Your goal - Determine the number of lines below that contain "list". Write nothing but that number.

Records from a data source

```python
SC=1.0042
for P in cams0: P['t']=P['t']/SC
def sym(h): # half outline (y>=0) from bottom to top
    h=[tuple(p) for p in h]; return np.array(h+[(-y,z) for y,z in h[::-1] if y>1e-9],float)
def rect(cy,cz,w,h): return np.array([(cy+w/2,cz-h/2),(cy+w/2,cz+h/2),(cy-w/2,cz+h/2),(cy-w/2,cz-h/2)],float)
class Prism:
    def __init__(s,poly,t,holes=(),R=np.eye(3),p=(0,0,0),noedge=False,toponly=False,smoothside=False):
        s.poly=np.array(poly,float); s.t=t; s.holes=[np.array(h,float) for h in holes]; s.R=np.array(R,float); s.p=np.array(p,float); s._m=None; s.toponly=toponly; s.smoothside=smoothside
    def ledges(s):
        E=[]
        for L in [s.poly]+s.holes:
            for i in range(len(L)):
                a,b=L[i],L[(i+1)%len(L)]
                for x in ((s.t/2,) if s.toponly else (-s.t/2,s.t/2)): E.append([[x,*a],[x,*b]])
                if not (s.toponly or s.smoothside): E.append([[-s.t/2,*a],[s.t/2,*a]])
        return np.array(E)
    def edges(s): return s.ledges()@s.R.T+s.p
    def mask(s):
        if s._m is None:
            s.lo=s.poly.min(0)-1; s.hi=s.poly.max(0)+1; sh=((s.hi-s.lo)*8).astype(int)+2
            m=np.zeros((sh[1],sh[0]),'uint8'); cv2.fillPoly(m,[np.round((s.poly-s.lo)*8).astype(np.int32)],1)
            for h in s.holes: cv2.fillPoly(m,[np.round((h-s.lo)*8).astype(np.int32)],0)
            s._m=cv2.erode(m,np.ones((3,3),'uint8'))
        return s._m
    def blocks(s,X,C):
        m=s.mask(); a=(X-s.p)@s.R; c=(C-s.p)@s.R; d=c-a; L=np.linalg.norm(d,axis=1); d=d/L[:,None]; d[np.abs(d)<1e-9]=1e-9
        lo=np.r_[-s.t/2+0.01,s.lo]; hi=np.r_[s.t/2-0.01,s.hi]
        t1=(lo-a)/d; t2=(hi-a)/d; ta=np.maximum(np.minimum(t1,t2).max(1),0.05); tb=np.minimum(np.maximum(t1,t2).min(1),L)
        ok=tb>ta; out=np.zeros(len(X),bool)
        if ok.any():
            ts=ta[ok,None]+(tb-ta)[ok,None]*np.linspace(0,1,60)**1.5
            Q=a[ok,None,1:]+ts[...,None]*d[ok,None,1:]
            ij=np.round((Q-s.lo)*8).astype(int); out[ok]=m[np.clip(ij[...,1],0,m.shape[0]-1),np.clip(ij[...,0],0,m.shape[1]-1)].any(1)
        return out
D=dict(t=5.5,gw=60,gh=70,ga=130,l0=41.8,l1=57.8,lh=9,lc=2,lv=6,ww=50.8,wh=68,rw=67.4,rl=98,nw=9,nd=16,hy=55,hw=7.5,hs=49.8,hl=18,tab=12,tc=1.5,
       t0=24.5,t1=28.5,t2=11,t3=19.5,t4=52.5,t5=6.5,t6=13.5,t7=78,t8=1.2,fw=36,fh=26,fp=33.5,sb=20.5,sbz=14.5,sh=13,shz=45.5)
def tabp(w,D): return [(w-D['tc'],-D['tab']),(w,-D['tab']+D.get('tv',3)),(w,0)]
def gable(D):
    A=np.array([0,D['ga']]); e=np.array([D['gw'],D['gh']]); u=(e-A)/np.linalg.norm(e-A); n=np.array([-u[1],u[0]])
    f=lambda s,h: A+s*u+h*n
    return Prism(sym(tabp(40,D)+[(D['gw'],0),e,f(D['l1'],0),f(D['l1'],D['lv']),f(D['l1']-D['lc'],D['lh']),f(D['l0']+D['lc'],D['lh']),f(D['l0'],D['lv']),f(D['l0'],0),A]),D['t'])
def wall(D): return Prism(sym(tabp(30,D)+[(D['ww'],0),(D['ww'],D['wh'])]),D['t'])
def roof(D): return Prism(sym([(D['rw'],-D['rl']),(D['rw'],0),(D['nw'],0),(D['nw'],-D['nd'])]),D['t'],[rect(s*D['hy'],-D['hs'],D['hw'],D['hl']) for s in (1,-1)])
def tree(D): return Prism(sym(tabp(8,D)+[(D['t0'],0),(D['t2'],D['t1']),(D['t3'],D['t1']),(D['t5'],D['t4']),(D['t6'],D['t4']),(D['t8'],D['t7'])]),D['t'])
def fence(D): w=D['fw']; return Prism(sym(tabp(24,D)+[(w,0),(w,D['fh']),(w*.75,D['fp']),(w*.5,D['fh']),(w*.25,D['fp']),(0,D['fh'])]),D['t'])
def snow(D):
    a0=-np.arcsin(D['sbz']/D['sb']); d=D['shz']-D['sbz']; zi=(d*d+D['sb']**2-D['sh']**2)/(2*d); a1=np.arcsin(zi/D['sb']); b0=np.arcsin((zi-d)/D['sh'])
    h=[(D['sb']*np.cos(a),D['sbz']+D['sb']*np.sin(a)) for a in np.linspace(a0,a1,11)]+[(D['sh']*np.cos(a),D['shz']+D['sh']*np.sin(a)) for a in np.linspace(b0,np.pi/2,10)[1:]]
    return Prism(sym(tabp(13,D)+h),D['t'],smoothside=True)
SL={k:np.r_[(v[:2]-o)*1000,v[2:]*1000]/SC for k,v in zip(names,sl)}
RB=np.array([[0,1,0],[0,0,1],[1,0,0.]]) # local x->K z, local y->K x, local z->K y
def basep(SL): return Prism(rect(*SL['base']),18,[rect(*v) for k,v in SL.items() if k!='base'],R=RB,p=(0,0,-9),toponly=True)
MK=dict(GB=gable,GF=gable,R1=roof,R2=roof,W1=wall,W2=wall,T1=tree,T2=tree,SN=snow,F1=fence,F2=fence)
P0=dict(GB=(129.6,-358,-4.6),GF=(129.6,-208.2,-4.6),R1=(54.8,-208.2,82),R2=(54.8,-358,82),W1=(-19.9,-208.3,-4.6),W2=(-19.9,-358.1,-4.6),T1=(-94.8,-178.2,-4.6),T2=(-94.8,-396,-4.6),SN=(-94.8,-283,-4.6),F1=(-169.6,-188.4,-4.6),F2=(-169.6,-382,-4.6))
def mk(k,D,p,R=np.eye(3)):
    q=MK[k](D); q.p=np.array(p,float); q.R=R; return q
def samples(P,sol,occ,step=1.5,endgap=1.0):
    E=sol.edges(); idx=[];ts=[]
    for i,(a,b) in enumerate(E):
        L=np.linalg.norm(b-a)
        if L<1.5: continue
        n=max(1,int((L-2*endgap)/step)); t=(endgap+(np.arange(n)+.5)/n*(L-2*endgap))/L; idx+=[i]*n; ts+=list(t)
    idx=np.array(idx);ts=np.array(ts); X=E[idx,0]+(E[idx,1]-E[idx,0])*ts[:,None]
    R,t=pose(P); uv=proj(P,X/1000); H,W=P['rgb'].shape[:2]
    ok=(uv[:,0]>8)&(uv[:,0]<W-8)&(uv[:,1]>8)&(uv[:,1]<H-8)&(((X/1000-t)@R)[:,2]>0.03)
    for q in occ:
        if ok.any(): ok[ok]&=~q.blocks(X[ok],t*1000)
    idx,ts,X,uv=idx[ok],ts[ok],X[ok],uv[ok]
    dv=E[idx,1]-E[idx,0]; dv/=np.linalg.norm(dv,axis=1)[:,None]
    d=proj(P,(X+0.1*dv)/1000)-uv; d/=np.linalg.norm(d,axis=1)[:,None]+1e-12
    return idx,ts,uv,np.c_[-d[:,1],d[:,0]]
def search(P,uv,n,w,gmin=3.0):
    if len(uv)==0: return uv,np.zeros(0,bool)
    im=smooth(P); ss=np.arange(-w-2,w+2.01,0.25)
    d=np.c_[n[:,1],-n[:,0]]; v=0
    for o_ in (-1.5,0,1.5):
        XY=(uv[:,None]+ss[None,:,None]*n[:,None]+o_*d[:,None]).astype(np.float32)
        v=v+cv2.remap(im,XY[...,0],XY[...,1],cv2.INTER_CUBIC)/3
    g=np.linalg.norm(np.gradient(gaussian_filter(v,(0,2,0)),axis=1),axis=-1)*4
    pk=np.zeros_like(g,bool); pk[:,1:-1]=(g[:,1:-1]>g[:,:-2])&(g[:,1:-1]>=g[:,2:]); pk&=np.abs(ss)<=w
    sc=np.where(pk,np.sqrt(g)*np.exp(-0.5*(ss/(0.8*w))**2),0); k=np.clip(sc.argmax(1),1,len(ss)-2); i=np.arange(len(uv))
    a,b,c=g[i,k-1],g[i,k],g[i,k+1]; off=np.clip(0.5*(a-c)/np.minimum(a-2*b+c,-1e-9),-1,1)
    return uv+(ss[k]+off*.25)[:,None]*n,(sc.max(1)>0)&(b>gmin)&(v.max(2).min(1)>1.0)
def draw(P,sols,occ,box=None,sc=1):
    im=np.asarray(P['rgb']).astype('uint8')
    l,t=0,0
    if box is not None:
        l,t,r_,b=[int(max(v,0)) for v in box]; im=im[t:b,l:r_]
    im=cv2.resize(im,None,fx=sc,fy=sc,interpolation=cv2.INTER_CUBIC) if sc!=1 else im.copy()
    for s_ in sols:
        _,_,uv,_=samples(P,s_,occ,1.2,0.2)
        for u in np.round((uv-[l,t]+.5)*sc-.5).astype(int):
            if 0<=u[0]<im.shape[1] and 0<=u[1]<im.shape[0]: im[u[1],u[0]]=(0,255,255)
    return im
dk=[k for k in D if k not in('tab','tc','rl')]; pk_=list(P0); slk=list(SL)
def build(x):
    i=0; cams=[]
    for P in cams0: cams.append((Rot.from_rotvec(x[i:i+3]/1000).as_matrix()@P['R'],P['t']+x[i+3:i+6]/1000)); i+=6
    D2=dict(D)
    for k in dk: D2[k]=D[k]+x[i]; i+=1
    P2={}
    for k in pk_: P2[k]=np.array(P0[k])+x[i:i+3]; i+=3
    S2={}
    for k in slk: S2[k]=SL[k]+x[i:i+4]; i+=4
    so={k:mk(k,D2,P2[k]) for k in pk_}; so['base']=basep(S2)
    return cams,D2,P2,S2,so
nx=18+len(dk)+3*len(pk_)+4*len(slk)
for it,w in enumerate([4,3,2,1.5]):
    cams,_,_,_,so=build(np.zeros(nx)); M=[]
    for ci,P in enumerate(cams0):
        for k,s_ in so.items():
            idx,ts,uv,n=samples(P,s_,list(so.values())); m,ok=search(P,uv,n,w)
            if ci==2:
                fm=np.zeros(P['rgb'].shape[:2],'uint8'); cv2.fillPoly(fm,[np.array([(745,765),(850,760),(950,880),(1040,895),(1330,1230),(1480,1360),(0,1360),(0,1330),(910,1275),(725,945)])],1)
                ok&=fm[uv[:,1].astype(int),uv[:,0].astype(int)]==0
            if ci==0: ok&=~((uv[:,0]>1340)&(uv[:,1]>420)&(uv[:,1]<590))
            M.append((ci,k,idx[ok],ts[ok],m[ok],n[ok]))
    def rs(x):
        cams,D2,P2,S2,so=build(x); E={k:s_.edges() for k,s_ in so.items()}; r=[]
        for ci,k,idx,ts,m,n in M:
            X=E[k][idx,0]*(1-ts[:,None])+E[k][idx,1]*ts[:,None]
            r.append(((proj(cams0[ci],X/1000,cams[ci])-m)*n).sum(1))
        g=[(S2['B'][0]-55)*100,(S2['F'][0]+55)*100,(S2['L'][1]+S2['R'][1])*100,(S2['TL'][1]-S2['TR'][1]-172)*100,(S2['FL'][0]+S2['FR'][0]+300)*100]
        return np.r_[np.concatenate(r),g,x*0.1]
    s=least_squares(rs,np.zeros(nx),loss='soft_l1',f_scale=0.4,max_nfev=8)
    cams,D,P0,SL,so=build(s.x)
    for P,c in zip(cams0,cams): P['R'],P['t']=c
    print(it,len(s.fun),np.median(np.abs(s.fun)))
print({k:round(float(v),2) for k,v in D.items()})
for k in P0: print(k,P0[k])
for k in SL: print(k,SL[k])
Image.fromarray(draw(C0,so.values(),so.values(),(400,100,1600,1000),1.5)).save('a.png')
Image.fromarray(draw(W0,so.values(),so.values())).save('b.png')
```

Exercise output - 3